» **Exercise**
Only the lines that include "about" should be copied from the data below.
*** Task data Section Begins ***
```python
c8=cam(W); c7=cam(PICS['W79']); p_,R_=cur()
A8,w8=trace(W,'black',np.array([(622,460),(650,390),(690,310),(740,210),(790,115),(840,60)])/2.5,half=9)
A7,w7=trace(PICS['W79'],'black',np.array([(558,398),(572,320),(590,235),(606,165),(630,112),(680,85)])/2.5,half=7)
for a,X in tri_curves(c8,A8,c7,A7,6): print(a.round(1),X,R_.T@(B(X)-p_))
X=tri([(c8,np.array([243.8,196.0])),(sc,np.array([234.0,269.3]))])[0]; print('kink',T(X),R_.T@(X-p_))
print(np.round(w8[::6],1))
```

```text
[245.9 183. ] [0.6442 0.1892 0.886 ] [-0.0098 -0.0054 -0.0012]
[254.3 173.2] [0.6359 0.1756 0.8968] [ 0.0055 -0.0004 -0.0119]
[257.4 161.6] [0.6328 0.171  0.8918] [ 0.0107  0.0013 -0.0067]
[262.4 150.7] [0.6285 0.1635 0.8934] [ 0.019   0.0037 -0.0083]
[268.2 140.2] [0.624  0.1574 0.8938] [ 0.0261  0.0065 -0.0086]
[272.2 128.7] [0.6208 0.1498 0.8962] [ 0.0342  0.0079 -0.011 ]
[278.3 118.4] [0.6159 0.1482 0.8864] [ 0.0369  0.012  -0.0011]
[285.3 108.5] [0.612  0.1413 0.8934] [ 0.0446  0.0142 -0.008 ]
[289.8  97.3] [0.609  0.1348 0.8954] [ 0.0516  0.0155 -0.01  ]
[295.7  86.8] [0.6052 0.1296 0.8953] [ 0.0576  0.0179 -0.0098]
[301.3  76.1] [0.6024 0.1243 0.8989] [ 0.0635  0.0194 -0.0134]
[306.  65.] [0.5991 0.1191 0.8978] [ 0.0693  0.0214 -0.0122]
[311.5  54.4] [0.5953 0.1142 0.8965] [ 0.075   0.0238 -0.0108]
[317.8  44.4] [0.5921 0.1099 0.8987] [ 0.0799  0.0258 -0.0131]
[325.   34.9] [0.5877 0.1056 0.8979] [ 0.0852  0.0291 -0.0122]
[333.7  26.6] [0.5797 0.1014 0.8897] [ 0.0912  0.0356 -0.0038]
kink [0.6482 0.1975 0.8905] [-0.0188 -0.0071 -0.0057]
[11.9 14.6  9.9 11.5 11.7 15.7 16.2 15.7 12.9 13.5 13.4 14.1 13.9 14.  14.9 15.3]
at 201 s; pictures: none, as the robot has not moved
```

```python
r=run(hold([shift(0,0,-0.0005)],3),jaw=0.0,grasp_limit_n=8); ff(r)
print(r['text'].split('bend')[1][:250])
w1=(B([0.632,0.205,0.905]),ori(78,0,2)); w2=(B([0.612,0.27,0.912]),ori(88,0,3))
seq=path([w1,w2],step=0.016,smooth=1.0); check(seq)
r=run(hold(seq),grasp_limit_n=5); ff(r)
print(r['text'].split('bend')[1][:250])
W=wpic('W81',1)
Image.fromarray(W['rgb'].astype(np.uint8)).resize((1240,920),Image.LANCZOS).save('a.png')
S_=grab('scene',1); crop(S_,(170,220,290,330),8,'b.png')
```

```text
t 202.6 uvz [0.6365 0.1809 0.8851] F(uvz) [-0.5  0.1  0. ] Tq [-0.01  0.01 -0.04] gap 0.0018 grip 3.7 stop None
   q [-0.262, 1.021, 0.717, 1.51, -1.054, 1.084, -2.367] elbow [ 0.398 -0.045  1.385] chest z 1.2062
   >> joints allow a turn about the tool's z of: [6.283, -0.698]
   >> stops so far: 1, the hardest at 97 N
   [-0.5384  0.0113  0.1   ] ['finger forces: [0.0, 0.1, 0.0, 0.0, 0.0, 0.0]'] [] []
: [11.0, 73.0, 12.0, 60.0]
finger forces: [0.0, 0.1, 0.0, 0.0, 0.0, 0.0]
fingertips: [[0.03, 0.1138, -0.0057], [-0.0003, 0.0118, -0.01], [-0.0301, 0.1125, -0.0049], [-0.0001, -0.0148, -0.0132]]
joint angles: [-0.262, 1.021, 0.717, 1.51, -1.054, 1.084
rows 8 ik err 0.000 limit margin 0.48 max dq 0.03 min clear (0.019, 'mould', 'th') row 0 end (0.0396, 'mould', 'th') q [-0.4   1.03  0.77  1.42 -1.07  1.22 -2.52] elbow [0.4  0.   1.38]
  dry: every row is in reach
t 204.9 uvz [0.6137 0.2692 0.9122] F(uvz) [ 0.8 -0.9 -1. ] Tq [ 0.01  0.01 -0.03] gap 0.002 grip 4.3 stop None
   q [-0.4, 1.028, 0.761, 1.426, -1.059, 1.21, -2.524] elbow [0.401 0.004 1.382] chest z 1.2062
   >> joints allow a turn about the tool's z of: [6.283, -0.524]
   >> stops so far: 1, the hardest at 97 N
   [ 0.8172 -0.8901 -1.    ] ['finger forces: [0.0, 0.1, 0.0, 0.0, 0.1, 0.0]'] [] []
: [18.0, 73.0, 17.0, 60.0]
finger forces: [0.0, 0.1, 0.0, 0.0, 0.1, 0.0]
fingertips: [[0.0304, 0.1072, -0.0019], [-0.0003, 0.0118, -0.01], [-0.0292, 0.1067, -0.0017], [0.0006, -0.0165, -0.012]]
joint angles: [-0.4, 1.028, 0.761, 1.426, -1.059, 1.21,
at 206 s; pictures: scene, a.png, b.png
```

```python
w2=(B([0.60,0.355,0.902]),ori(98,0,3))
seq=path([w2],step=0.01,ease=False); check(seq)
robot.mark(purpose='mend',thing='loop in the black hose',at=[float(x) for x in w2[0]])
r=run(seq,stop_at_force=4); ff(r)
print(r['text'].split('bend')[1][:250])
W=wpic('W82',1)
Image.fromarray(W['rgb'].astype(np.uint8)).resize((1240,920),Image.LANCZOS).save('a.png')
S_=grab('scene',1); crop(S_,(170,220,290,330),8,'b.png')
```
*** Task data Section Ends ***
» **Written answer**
   >> joints allow a turn about the tool's z of: [6.283, -0.698]
   >> joints allow a turn about the tool's z of: [6.283, -0.524]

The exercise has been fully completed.